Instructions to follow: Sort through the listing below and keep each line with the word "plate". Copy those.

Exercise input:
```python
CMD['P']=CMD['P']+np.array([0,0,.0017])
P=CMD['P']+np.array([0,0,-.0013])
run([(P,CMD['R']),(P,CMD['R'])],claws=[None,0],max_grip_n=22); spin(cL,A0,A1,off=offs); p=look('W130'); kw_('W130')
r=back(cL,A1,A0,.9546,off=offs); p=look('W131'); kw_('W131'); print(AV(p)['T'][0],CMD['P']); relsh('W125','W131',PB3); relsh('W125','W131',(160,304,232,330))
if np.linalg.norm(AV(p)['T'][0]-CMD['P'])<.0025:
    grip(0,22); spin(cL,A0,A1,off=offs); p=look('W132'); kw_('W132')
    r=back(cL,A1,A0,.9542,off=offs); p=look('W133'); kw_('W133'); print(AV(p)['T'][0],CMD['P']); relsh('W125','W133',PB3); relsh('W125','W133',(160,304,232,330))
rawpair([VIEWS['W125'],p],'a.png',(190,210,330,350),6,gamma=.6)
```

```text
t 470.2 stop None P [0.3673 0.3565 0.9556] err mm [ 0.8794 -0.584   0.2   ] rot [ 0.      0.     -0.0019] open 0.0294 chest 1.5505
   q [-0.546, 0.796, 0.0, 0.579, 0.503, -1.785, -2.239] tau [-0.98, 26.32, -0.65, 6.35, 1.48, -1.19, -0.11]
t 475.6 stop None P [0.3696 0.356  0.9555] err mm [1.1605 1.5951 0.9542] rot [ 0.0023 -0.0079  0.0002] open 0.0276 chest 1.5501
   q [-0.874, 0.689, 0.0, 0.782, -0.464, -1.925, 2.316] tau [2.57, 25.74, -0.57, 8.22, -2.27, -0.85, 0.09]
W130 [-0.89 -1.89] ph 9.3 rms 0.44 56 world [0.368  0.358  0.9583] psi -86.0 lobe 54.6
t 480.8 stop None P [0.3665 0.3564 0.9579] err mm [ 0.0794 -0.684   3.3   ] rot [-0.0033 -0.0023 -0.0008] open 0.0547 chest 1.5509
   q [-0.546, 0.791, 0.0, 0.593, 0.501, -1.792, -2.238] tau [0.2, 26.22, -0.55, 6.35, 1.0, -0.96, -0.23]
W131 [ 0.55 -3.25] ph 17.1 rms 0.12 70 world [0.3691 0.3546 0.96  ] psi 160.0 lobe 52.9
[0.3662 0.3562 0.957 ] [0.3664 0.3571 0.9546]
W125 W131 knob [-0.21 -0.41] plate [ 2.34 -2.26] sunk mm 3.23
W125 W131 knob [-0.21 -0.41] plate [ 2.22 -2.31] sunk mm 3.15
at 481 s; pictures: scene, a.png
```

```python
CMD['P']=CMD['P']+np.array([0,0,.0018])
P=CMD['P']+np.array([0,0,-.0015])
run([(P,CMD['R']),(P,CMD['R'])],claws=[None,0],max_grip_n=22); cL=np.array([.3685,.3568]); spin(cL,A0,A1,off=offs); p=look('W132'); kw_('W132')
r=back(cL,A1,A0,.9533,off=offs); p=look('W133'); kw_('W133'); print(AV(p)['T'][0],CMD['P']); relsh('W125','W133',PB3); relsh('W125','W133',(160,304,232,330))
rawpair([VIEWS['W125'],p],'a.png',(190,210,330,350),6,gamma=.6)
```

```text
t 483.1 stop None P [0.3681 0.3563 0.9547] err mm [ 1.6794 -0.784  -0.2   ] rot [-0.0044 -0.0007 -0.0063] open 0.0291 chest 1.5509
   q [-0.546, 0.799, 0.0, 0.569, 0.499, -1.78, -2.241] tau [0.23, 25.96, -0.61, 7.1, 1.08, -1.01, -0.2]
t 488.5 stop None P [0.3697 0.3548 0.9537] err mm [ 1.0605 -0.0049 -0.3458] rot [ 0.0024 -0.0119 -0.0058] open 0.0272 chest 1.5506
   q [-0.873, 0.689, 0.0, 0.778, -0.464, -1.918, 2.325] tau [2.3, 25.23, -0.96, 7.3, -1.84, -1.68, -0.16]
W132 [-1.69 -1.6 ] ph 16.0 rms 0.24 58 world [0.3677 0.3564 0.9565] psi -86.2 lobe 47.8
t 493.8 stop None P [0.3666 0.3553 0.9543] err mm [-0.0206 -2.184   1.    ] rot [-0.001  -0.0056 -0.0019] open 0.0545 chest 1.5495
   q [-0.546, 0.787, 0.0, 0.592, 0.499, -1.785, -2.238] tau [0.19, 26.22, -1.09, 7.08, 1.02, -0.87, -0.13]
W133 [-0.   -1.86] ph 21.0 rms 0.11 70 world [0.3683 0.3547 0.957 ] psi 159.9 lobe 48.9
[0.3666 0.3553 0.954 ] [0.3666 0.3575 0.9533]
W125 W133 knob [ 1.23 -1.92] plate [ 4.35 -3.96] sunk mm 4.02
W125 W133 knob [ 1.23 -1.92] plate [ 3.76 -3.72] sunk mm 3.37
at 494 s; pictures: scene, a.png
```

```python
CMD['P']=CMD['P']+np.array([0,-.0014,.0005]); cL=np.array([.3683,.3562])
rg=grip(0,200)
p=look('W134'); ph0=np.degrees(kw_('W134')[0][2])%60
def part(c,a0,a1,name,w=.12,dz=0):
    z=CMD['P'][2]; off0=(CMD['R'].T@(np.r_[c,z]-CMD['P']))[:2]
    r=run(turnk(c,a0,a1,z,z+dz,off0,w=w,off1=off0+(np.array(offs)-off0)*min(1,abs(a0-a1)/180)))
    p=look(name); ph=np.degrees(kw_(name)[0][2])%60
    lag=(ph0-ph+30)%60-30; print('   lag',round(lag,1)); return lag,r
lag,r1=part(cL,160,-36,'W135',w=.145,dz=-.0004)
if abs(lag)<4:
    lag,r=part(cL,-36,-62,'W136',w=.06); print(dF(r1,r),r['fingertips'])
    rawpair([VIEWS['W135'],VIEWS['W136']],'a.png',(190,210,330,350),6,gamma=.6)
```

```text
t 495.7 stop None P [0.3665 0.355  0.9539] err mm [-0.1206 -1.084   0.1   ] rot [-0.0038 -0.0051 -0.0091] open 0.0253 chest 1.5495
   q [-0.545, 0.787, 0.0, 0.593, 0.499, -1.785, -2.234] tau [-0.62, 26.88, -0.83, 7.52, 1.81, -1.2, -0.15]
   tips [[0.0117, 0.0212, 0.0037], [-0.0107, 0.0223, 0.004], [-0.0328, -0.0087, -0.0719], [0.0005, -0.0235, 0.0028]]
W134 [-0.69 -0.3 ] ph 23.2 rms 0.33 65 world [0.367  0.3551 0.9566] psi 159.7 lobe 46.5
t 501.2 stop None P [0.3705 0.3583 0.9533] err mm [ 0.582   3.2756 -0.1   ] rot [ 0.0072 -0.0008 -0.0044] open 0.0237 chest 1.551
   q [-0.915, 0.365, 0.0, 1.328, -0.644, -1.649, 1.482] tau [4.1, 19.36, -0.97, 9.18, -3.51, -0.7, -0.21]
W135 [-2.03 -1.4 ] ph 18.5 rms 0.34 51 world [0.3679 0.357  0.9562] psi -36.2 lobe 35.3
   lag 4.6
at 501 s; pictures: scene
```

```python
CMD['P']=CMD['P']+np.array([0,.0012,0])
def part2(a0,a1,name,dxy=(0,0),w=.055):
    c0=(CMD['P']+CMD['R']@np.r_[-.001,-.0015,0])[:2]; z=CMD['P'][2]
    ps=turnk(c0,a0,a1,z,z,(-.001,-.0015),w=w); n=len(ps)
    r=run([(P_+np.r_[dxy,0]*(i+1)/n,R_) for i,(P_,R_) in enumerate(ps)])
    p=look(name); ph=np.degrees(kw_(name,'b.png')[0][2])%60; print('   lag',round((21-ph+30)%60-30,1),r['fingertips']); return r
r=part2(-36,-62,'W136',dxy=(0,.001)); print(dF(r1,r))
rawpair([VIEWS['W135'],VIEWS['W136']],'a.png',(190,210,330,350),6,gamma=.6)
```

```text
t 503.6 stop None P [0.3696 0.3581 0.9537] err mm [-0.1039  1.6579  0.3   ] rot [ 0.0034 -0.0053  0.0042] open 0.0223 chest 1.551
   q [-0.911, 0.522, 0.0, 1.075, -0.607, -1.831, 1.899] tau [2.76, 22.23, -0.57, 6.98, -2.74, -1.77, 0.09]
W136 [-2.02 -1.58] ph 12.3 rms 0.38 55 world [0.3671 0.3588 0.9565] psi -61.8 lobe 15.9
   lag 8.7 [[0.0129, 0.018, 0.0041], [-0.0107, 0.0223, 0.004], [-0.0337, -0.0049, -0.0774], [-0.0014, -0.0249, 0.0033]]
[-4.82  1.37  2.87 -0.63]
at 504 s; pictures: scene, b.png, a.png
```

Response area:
W125 W131 knob [-0.21 -0.41] plate [ 2.34 -2.26] sunk mm 3.23
W125 W131 knob [-0.21 -0.41] plate [ 2.22 -2.31] sunk mm 3.15
W125 W133 knob [ 1.23 -1.92] plate [ 4.35 -3.96] sunk mm 4.02
W125 W133 knob [ 1.23 -1.92] plate [ 3.76 -3.72] sunk mm 3.37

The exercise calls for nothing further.